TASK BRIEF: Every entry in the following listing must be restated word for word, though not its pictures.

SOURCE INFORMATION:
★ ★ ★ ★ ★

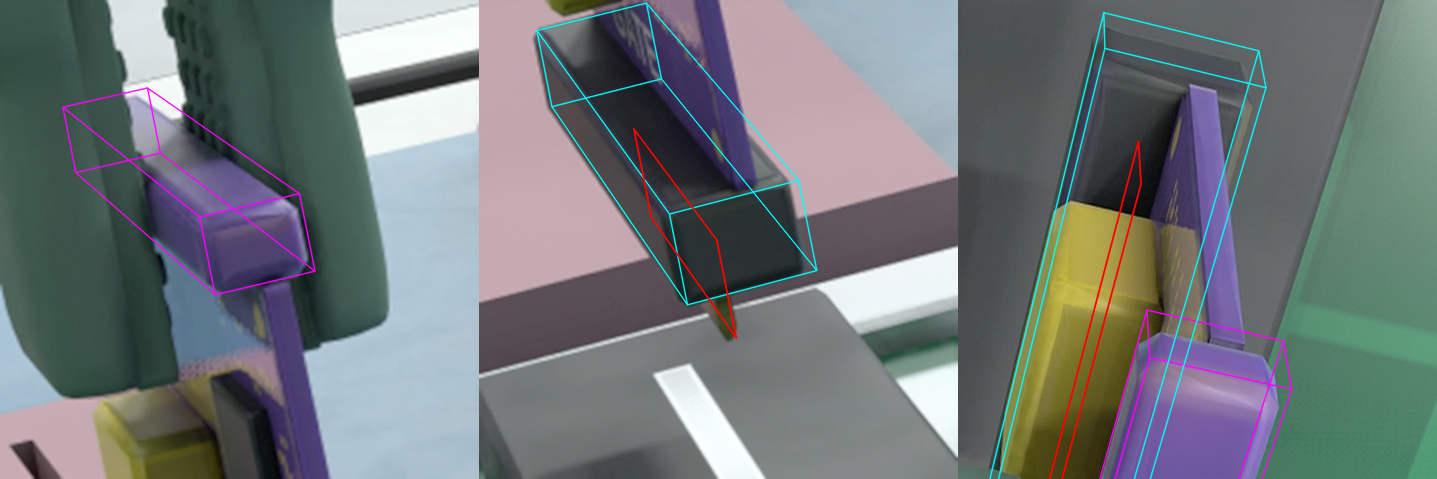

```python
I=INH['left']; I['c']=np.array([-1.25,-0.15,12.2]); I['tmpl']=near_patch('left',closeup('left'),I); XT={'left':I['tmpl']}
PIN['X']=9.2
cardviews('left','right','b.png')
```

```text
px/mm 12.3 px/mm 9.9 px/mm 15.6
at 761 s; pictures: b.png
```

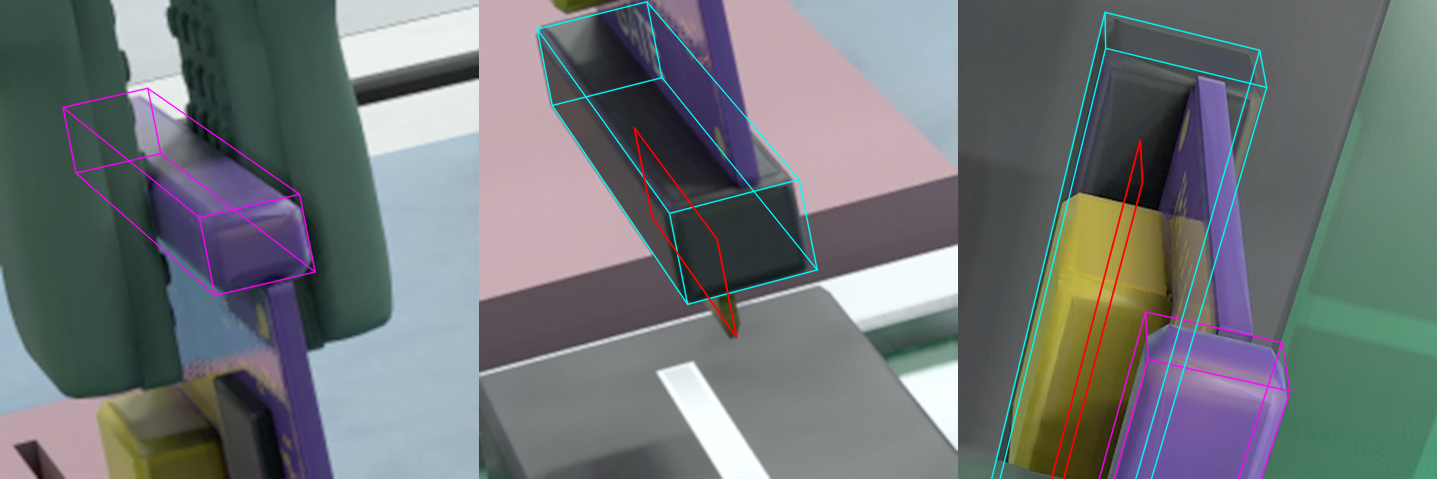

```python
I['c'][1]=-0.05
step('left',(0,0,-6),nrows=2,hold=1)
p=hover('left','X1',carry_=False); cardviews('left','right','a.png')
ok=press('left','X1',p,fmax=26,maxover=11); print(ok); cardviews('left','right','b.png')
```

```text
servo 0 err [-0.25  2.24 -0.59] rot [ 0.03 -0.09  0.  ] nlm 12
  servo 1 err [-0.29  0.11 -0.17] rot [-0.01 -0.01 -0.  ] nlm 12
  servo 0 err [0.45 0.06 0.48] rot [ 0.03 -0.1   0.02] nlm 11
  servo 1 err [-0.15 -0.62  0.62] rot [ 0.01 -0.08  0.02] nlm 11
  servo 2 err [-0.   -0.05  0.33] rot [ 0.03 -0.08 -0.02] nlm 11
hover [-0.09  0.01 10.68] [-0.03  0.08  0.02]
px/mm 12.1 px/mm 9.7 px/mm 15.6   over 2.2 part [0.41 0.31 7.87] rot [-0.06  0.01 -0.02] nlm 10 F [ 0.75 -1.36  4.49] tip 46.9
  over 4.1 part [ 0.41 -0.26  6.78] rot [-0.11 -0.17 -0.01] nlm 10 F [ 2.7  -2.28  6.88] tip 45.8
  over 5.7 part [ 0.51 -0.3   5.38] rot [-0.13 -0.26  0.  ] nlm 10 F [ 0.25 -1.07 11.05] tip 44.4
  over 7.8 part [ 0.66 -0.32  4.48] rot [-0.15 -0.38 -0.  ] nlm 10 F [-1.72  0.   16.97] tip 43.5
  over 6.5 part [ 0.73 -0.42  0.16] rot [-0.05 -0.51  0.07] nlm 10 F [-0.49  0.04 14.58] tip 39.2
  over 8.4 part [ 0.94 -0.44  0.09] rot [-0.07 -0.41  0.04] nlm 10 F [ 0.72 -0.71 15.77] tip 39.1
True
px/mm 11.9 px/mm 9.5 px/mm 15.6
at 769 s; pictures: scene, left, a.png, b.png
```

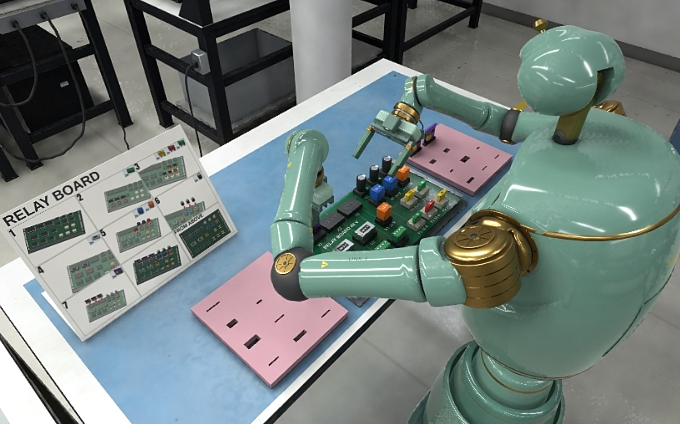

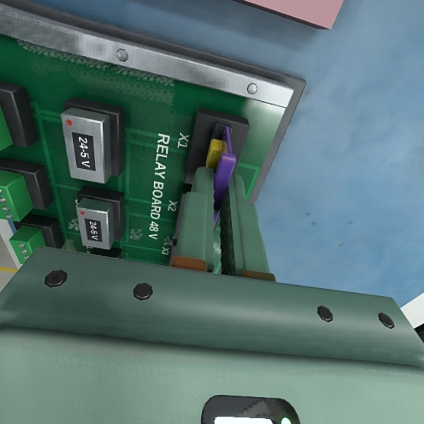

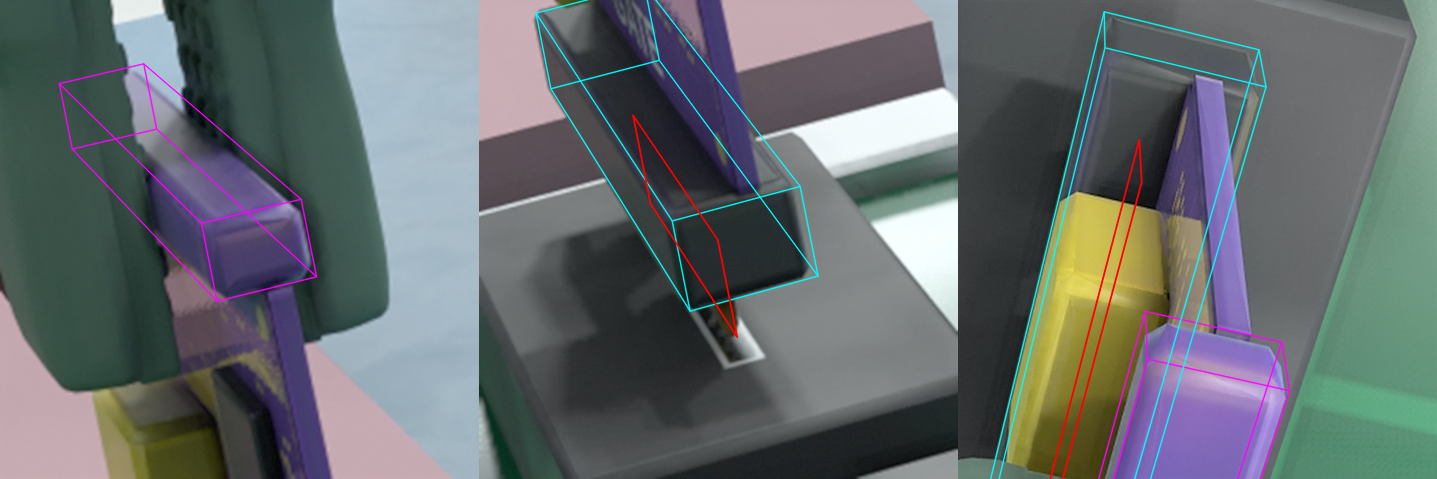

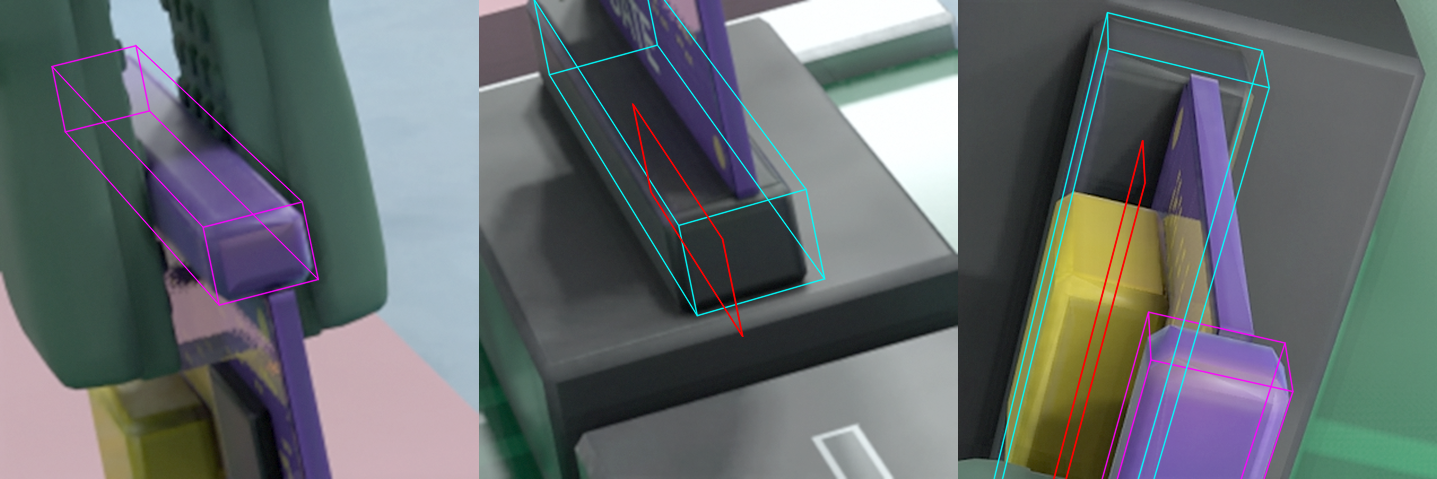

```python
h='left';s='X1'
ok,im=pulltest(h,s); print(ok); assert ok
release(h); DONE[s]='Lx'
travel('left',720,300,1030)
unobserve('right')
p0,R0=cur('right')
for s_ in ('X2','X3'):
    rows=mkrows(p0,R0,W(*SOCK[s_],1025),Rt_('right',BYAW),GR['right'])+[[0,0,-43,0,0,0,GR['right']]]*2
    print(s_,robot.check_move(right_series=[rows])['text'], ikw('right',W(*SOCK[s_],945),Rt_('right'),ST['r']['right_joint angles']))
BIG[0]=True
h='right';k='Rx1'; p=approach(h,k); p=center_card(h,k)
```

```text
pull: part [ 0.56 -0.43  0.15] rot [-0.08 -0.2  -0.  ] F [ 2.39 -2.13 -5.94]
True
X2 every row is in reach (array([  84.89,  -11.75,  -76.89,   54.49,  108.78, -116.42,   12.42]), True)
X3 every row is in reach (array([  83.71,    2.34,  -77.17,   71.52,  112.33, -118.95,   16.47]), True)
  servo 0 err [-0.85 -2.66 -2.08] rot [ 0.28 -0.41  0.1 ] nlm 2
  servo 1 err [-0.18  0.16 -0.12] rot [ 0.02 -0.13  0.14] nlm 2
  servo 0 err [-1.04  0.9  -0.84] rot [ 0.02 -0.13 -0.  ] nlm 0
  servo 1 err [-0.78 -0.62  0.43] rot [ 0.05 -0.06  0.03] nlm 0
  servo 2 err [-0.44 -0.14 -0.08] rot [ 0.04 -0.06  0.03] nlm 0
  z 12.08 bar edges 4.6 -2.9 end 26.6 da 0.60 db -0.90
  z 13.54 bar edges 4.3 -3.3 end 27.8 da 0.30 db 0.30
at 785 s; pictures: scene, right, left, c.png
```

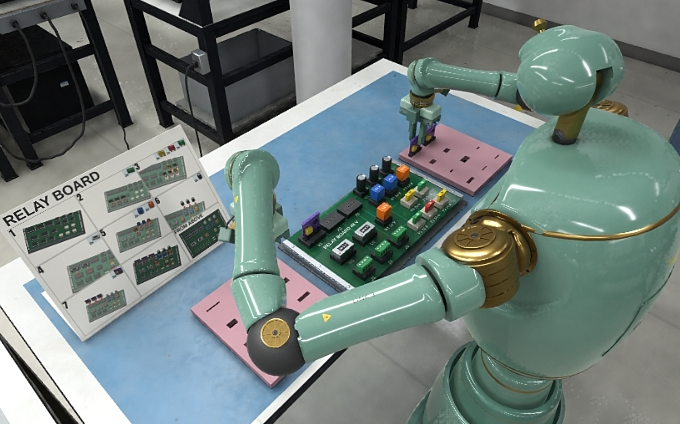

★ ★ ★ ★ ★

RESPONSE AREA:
```python
I=INH['left']; I['c']=np.array([-1.25,-0.15,12.2]); I['tmpl']=near_patch('left',closeup('left'),I); XT={'left':I['tmpl']}
PIN['X']=9.2
cardviews('left','right','b.png')
```

```text
px/mm 12.3 px/mm 9.9 px/mm 15.6
at 761 s; pictures: b.png
```


```python
I['c'][1]=-0.05
step('left',(0,0,-6),nrows=2,hold=1)
p=hover('left','X1',carry_=False); cardviews('left','right','a.png')
ok=press('left','X1',p,fmax=26,maxover=11); print(ok); cardviews('left','right','b.png')
```

```text
servo 0 err [-0.25  2.24 -0.59] rot [ 0.03 -0.09  0.  ] nlm 12
  servo 1 err [-0.29  0.11 -0.17] rot [-0.01 -0.01 -0.  ] nlm 12
  servo 0 err [0.45 0.06 0.48] rot [ 0.03 -0.1   0.02] nlm 11
  servo 1 err [-0.15 -0.62  0.62] rot [ 0.01 -0.08  0.02] nlm 11
  servo 2 err [-0.   -0.05  0.33] rot [ 0.03 -0.08 -0.02] nlm 11
hover [-0.09  0.01 10.68] [-0.03  0.08  0.02]
px/mm 12.1 px/mm 9.7 px/mm 15.6   over 2.2 part [0.41 0.31 7.87] rot [-0.06  0.01 -0.02] nlm 10 F [ 0.75 -1.36  4.49] tip 46.9
  over 4.1 part [ 0.41 -0.26  6.78] rot [-0.11 -0.17 -0.01] nlm 10 F [ 2.7  -2.28  6.88] tip 45.8
  over 5.7 part [ 0.51 -0.3   5.38] rot [-0.13 -0.26  0.  ] nlm 10 F [ 0.25 -1.07 11.05] tip 44.4
  over 7.8 part [ 0.66 -0.32  4.48] rot [-0.15 -0.38 -0.  ] nlm 10 F [-1.72  0.   16.97] tip 43.5
  over 6.5 part [ 0.73 -0.42  0.16] rot [-0.05 -0.51  0.07] nlm 10 F [-0.49  0.04 14.58] tip 39.2
  over 8.4 part [ 0.94 -0.44  0.09] rot [-0.07 -0.41  0.04] nlm 10 F [ 0.72 -0.71 15.77] tip 39.1
True
px/mm 11.9 px/mm 9.5 px/mm 15.6
at 769 s; pictures: scene, left, a.png, b.png
```





```python
h='left';s='X1'
ok,im=pulltest(h,s); print(ok); assert ok
release(h); DONE[s]='Lx'
travel('left',720,300,1030)
unobserve('right')
p0,R0=cur('right')
for s_ in ('X2','X3'):
    rows=mkrows(p0,R0,W(*SOCK[s_],1025),Rt_('right',BYAW),GR['right'])+[[0,0,-43,0,0,0,GR['right']]]*2
    print(s_,robot.check_move(right_series=[rows])['text'], ikw('right',W(*SOCK[s_],945),Rt_('right'),ST['r']['right_joint angles']))
BIG[0]=True
h='right';k='Rx1'; p=approach(h,k); p=center_card(h,k)
```

```text
pull: part [ 0.56 -0.43  0.15] rot [-0.08 -0.2  -0.  ] F [ 2.39 -2.13 -5.94]
True
X2 every row is in reach (array([  84.89,  -11.75,  -76.89,   54.49,  108.78, -116.42,   12.42]), True)
X3 every row is in reach (array([  83.71,    2.34,  -77.17,   71.52,  112.33, -118.95,   16.47]), True)
  servo 0 err [-0.85 -2.66 -2.08] rot [ 0.28 -0.41  0.1 ] nlm 2
  servo 1 err [-0.18  0.16 -0.12] rot [ 0.02 -0.13  0.14] nlm 2
  servo 0 err [-1.04  0.9  -0.84] rot [ 0.02 -0.13 -0.  ] nlm 0
  servo 1 err [-0.78 -0.62  0.43] rot [ 0.05 -0.06  0.03] nlm 0
  servo 2 err [-0.44 -0.14 -0.08] rot [ 0.04 -0.06  0.03] nlm 0
  z 12.08 bar edges 4.6 -2.9 end 26.6 da 0.60 db -0.90
  z 13.54 bar edges 4.3 -3.3 end 27.8 da 0.30 db 0.30
at 785 s; pictures: scene, right, left, c.png
```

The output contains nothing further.